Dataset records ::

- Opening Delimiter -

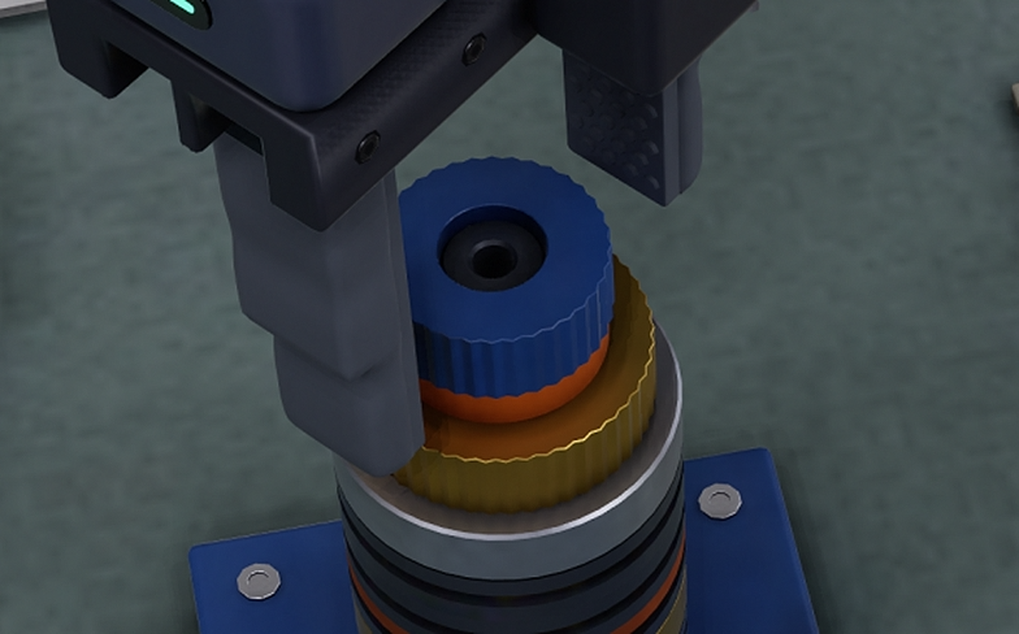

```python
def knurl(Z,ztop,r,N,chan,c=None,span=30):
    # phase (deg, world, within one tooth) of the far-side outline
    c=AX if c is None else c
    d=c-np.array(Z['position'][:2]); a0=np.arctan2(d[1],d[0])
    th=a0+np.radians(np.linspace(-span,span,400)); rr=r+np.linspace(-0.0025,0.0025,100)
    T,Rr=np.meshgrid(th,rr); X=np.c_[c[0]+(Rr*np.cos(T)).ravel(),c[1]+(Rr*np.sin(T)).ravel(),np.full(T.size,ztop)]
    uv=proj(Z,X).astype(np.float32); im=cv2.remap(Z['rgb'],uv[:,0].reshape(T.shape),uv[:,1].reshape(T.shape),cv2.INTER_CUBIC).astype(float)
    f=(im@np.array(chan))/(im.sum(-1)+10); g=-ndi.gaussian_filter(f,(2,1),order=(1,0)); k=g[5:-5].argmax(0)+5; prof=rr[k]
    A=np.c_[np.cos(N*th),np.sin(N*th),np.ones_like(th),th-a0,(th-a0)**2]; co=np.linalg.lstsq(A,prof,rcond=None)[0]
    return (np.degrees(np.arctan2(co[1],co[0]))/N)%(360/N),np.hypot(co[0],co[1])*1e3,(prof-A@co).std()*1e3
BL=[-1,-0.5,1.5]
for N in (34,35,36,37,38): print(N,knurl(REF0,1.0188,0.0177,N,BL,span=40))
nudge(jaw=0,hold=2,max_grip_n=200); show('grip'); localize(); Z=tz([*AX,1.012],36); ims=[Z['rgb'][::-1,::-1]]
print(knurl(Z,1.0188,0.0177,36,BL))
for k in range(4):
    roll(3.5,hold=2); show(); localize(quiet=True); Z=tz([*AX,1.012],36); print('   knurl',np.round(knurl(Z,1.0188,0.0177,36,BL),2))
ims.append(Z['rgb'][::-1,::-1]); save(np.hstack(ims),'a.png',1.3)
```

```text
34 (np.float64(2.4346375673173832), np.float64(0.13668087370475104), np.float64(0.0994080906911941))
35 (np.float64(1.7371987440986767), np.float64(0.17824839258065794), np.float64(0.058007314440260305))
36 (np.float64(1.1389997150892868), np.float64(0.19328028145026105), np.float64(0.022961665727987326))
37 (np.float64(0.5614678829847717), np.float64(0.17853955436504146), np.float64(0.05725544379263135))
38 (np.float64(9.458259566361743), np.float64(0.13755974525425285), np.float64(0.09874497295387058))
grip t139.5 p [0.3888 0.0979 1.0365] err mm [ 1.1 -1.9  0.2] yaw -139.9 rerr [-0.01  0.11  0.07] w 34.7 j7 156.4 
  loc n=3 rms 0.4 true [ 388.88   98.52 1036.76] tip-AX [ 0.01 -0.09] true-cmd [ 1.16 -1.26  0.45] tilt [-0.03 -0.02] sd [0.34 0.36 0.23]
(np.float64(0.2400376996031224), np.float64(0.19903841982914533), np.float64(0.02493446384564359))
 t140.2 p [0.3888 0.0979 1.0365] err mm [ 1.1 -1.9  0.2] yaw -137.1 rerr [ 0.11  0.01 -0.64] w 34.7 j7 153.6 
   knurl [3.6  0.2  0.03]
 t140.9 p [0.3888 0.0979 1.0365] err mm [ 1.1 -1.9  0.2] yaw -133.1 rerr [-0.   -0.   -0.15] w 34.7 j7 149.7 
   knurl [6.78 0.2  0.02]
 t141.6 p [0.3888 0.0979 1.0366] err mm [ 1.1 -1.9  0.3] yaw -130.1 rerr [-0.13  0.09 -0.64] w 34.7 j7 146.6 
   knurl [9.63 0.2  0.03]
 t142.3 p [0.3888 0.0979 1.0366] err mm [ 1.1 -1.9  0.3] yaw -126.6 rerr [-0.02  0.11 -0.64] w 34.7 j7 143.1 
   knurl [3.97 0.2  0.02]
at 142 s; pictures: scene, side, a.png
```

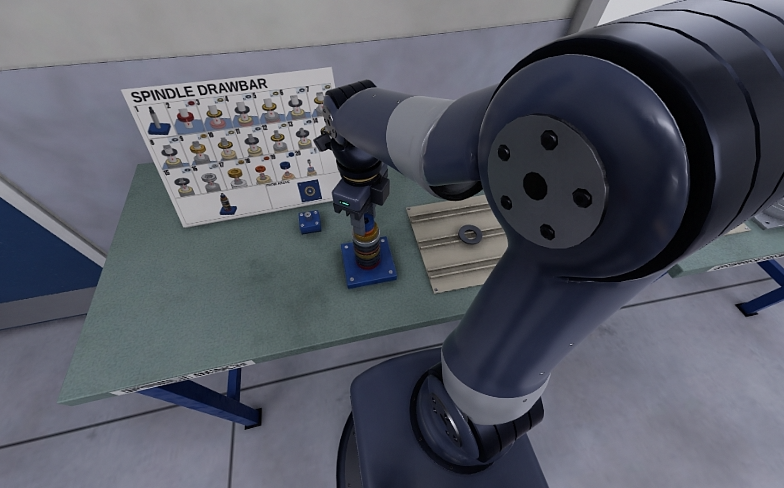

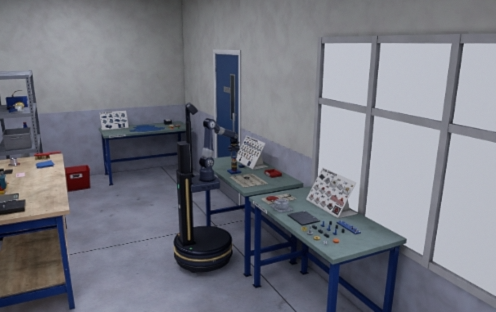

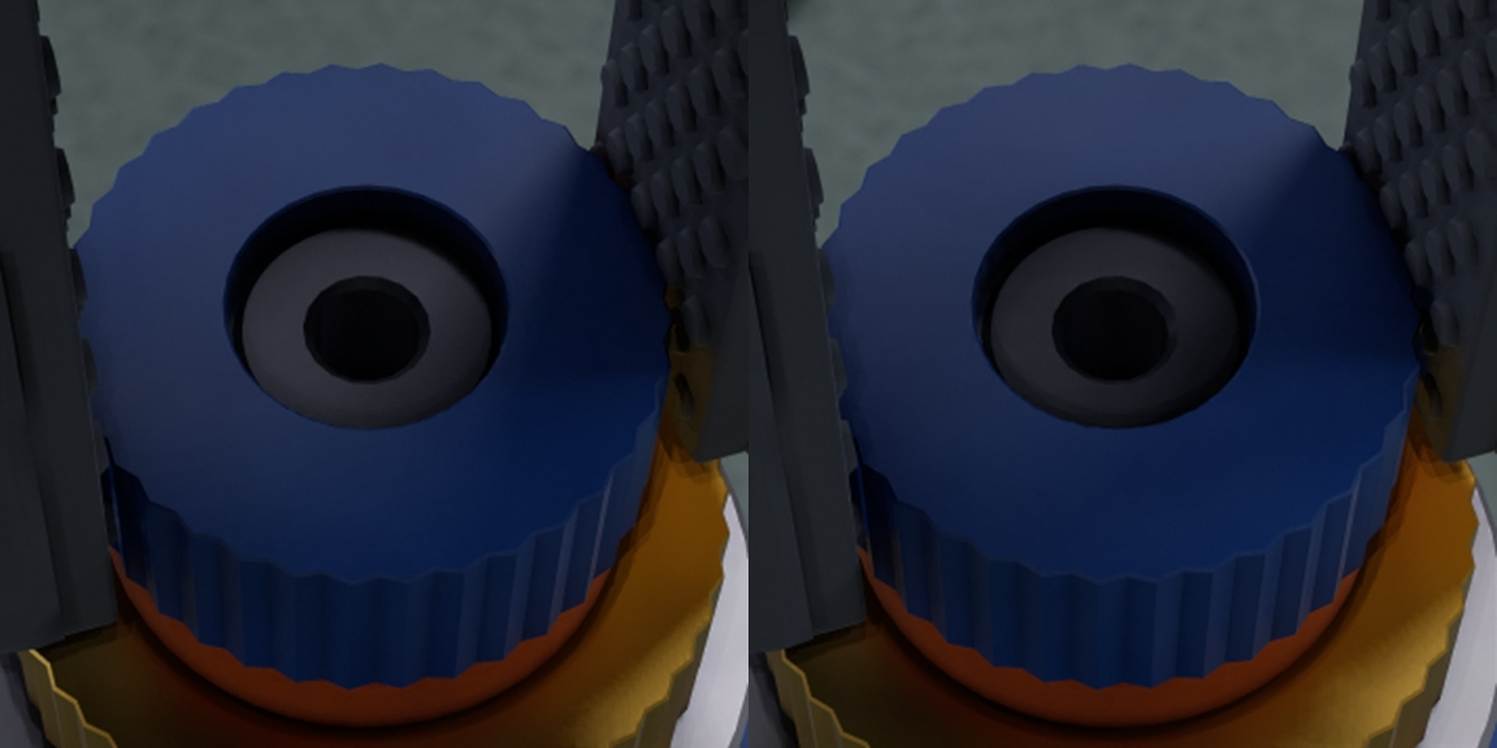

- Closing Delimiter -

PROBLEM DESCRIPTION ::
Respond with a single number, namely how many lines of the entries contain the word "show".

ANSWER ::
2